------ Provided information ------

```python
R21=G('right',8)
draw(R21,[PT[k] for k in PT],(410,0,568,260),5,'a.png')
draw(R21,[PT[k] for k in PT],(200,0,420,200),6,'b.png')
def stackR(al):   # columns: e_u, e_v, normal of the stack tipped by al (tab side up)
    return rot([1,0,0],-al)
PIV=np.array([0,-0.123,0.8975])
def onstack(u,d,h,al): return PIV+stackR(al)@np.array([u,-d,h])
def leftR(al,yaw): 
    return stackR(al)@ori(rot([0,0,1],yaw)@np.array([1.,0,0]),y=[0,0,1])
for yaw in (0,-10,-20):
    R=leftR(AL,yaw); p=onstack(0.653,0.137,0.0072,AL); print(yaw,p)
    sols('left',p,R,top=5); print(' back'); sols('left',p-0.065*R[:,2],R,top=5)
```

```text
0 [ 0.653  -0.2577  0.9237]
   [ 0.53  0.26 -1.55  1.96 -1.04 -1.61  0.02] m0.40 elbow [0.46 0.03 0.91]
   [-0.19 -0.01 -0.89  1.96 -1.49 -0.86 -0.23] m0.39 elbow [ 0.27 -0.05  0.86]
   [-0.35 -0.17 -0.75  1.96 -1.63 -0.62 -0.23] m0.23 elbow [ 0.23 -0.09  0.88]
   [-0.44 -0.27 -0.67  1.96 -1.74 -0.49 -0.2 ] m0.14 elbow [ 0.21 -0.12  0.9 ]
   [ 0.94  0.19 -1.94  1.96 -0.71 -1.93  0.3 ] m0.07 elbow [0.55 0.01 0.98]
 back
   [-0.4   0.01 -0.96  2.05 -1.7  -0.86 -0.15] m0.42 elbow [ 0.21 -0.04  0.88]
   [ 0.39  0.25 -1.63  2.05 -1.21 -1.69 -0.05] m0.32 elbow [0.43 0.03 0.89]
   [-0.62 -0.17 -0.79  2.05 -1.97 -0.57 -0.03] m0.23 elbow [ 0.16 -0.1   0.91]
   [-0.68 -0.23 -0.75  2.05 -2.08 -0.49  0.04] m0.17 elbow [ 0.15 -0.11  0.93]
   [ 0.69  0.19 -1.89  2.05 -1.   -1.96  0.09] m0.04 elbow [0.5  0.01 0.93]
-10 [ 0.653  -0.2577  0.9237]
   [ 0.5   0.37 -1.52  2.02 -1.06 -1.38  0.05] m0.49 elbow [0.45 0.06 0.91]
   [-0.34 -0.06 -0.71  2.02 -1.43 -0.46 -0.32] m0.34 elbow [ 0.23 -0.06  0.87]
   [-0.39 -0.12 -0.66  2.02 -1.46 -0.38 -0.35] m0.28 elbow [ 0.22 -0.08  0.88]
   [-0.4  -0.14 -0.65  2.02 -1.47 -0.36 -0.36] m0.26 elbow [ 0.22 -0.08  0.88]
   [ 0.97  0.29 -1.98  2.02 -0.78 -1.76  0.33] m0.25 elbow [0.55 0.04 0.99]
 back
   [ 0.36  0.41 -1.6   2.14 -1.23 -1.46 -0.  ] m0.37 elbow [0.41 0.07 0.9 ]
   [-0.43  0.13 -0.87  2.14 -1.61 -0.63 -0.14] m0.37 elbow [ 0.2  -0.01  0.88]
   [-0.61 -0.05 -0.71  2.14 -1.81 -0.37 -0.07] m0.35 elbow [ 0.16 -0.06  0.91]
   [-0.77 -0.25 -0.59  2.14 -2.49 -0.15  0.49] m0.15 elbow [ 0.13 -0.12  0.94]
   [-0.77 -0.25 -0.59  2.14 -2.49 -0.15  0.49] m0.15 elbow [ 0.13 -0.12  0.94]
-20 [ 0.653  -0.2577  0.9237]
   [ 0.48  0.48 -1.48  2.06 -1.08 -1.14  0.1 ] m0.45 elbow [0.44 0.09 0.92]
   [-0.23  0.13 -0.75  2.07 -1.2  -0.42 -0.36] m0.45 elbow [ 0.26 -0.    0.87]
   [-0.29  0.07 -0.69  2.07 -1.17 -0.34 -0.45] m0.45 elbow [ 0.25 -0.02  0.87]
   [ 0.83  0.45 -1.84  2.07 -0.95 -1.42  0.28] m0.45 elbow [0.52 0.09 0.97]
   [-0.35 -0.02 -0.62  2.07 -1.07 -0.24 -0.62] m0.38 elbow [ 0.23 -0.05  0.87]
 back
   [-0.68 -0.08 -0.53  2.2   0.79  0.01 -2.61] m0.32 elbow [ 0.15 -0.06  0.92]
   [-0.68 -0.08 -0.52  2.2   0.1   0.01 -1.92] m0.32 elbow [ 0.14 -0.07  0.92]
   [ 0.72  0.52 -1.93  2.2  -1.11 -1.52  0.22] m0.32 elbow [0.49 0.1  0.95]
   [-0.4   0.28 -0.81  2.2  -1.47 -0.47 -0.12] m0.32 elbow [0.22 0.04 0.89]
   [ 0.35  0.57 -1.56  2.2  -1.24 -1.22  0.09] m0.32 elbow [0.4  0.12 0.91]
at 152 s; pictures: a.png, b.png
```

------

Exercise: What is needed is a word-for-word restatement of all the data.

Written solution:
```python
R21=G('right',8)
draw(R21,[PT[k] for k in PT],(410,0,568,260),5,'a.png')
draw(R21,[PT[k] for k in PT],(200,0,420,200),6,'b.png')
def stackR(al):   # columns: e_u, e_v, normal of the stack tipped by al (tab side up)
    return rot([1,0,0],-al)
PIV=np.array([0,-0.123,0.8975])
def onstack(u,d,h,al): return PIV+stackR(al)@np.array([u,-d,h])
def leftR(al,yaw): 
    return stackR(al)@ori(rot([0,0,1],yaw)@np.array([1.,0,0]),y=[0,0,1])
for yaw in (0,-10,-20):
    R=leftR(AL,yaw); p=onstack(0.653,0.137,0.0072,AL); print(yaw,p)
    sols('left',p,R,top=5); print(' back'); sols('left',p-0.065*R[:,2],R,top=5)
```

```text
0 [ 0.653  -0.2577  0.9237]
   [ 0.53  0.26 -1.55  1.96 -1.04 -1.61  0.02] m0.40 elbow [0.46 0.03 0.91]
   [-0.19 -0.01 -0.89  1.96 -1.49 -0.86 -0.23] m0.39 elbow [ 0.27 -0.05  0.86]
   [-0.35 -0.17 -0.75  1.96 -1.63 -0.62 -0.23] m0.23 elbow [ 0.23 -0.09  0.88]
   [-0.44 -0.27 -0.67  1.96 -1.74 -0.49 -0.2 ] m0.14 elbow [ 0.21 -0.12  0.9 ]
   [ 0.94  0.19 -1.94  1.96 -0.71 -1.93  0.3 ] m0.07 elbow [0.55 0.01 0.98]
 back
   [-0.4   0.01 -0.96  2.05 -1.7  -0.86 -0.15] m0.42 elbow [ 0.21 -0.04  0.88]
   [ 0.39  0.25 -1.63  2.05 -1.21 -1.69 -0.05] m0.32 elbow [0.43 0.03 0.89]
   [-0.62 -0.17 -0.79  2.05 -1.97 -0.57 -0.03] m0.23 elbow [ 0.16 -0.1   0.91]
   [-0.68 -0.23 -0.75  2.05 -2.08 -0.49  0.04] m0.17 elbow [ 0.15 -0.11  0.93]
   [ 0.69  0.19 -1.89  2.05 -1.   -1.96  0.09] m0.04 elbow [0.5  0.01 0.93]
-10 [ 0.653  -0.2577  0.9237]
   [ 0.5   0.37 -1.52  2.02 -1.06 -1.38  0.05] m0.49 elbow [0.45 0.06 0.91]
   [-0.34 -0.06 -0.71  2.02 -1.43 -0.46 -0.32] m0.34 elbow [ 0.23 -0.06  0.87]
   [-0.39 -0.12 -0.66  2.02 -1.46 -0.38 -0.35] m0.28 elbow [ 0.22 -0.08  0.88]
   [-0.4  -0.14 -0.65  2.02 -1.47 -0.36 -0.36] m0.26 elbow [ 0.22 -0.08  0.88]
   [ 0.97  0.29 -1.98  2.02 -0.78 -1.76  0.33] m0.25 elbow [0.55 0.04 0.99]
 back
   [ 0.36  0.41 -1.6   2.14 -1.23 -1.46 -0.  ] m0.37 elbow [0.41 0.07 0.9 ]
   [-0.43  0.13 -0.87  2.14 -1.61 -0.63 -0.14] m0.37 elbow [ 0.2  -0.01  0.88]
   [-0.61 -0.05 -0.71  2.14 -1.81 -0.37 -0.07] m0.35 elbow [ 0.16 -0.06  0.91]
   [-0.77 -0.25 -0.59  2.14 -2.49 -0.15  0.49] m0.15 elbow [ 0.13 -0.12  0.94]
   [-0.77 -0.25 -0.59  2.14 -2.49 -0.15  0.49] m0.15 elbow [ 0.13 -0.12  0.94]
-20 [ 0.653  -0.2577  0.9237]
   [ 0.48  0.48 -1.48  2.06 -1.08 -1.14  0.1 ] m0.45 elbow [0.44 0.09 0.92]
   [-0.23  0.13 -0.75  2.07 -1.2  -0.42 -0.36] m0.45 elbow [ 0.26 -0.    0.87]
   [-0.29  0.07 -0.69  2.07 -1.17 -0.34 -0.45] m0.45 elbow [ 0.25 -0.02  0.87]
   [ 0.83  0.45 -1.84  2.07 -0.95 -1.42  0.28] m0.45 elbow [0.52 0.09 0.97]
   [-0.35 -0.02 -0.62  2.07 -1.07 -0.24 -0.62] m0.38 elbow [ 0.23 -0.05  0.87]
 back
   [-0.68 -0.08 -0.53  2.2   0.79  0.01 -2.61] m0.32 elbow [ 0.15 -0.06  0.92]
   [-0.68 -0.08 -0.52  2.2   0.1   0.01 -1.92] m0.32 elbow [ 0.14 -0.07  0.92]
   [ 0.72  0.52 -1.93  2.2  -1.11 -1.52  0.22] m0.32 elbow [0.49 0.1  0.95]
   [-0.4   0.28 -0.81  2.2  -1.47 -0.47 -0.12] m0.32 elbow [0.22 0.04 0.89]
   [ 0.35  0.57 -1.56  2.2  -1.24 -1.22  0.09] m0.32 elbow [0.4  0.12 0.91]
at 152 s; pictures: a.png, b.png
```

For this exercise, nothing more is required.